O ministro do Supremo Tribunal Federal (STF), Alexandre de Moraes, negou nesta terça-feira, 16, o pedido do tenente-coronel Mauro Cid para revogar medidas cautelares, incluindo o uso de tornozeleira eletrônica e a devolução de passaportes. Cid foi condenado a dois anos de prisão em regime aberto por sua participação em uma tentativa de golpe de Estado, beneficiando-se de um acordo de delação premiada.

A defesa de Cid argumentou que as restrições já cumpridas, como a prisão preventiva e o monitoramento eletrônico, seriam suficientes para encerrar a punição. Além disso, solicitaram a devolução de bens e valores apreendidos. Contudo, Moraes afirmou que a análise do pedido ocorrerá apenas após o trânsito em julgado da ação penal, ou seja, quando não houver mais possibilidade de recurso.

Cid, que já cumpriu dois anos e quatro meses sob medidas cautelares, continua sob vigilância enquanto os recursos contra sua condenação estão pendentes.
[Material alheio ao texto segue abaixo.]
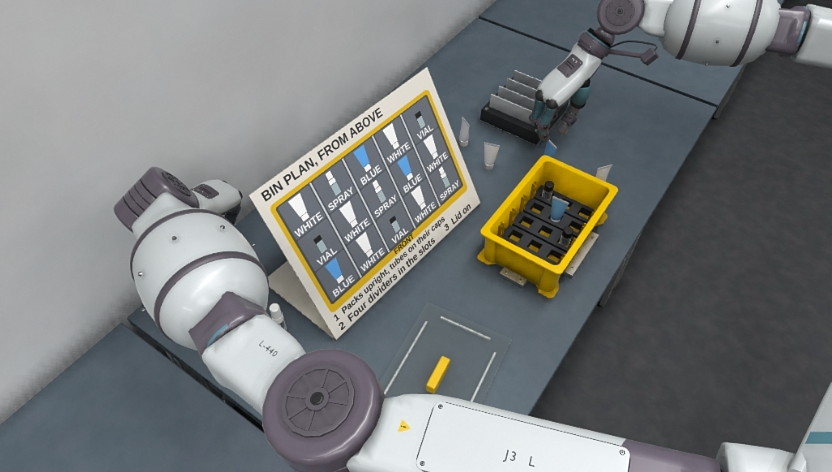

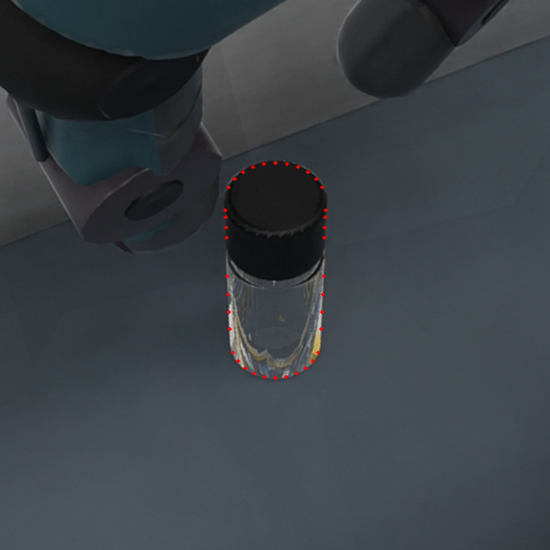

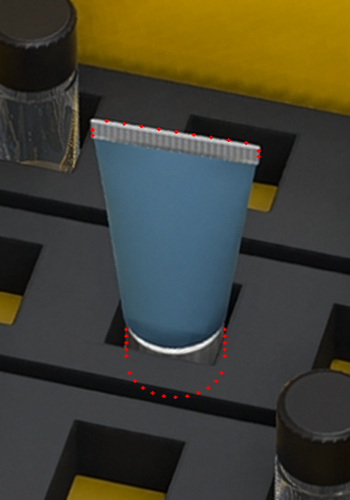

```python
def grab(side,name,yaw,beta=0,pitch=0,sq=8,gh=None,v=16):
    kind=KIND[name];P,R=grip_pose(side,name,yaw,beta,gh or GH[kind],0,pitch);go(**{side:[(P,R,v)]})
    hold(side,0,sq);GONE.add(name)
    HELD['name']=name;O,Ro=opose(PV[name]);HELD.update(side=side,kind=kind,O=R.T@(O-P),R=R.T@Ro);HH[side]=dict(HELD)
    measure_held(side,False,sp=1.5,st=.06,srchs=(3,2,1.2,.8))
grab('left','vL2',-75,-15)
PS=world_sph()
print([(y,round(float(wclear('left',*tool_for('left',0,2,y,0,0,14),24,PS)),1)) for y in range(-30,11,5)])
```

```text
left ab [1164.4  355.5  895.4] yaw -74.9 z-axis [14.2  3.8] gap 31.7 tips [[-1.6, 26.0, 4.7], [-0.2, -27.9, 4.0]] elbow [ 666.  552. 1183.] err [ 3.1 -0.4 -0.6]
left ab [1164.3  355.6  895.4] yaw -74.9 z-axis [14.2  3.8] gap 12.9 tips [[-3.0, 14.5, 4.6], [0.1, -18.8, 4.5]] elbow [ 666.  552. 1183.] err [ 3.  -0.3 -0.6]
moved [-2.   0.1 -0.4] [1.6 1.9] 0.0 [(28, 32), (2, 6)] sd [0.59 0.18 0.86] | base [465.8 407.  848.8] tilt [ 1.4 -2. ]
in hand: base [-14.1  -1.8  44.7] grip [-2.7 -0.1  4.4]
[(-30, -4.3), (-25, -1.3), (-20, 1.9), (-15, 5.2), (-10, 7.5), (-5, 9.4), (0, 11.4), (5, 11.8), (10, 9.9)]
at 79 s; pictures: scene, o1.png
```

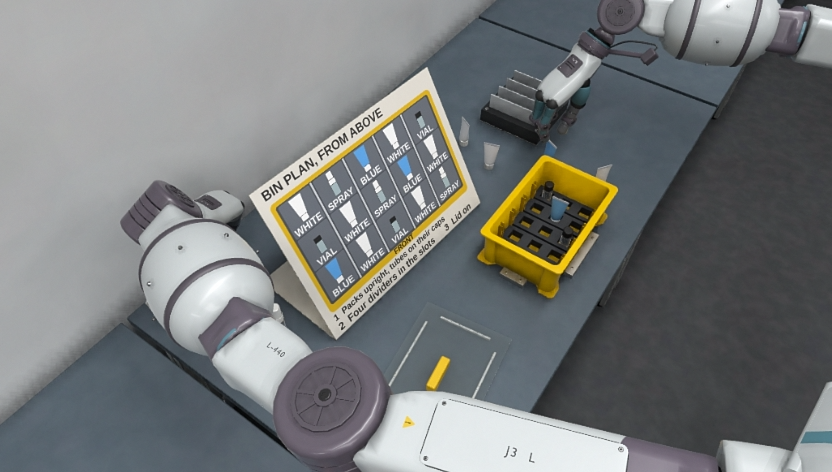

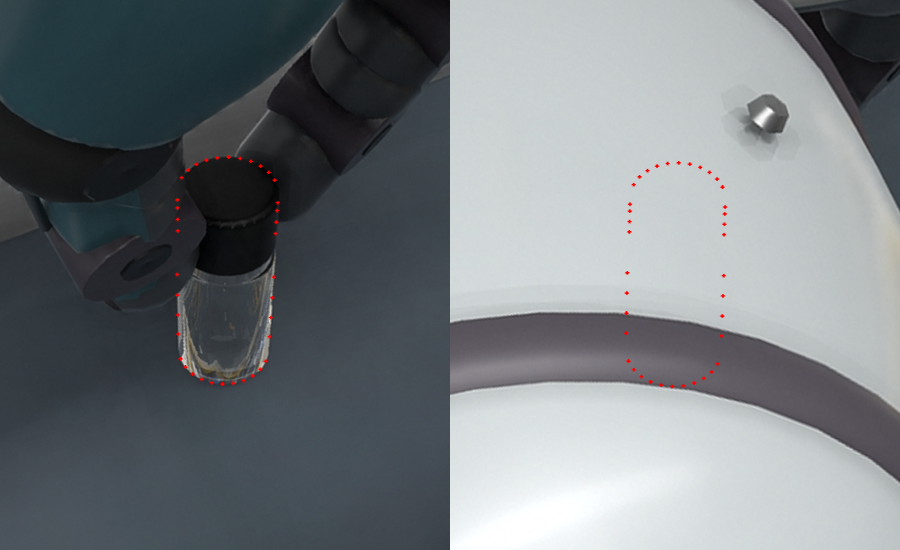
A Primeira Turma do STF decidiu que crimes contra a democracia não podem ser perdoados, resultando em uma pena mínima de dois anos para o tenente-coronel.

A decisão de Moraes mantém as restrições impostas a Cid, que, apesar de sua colaboração com as investigações, não teve sua situação alterada. Outros réus envolvidos na mesma trama golpista enfrentam penas significativamente mais longas, com o ex-presidente Jair Bolsonaro recebendo a punição mais severa, de 27 anos e três meses de prisão.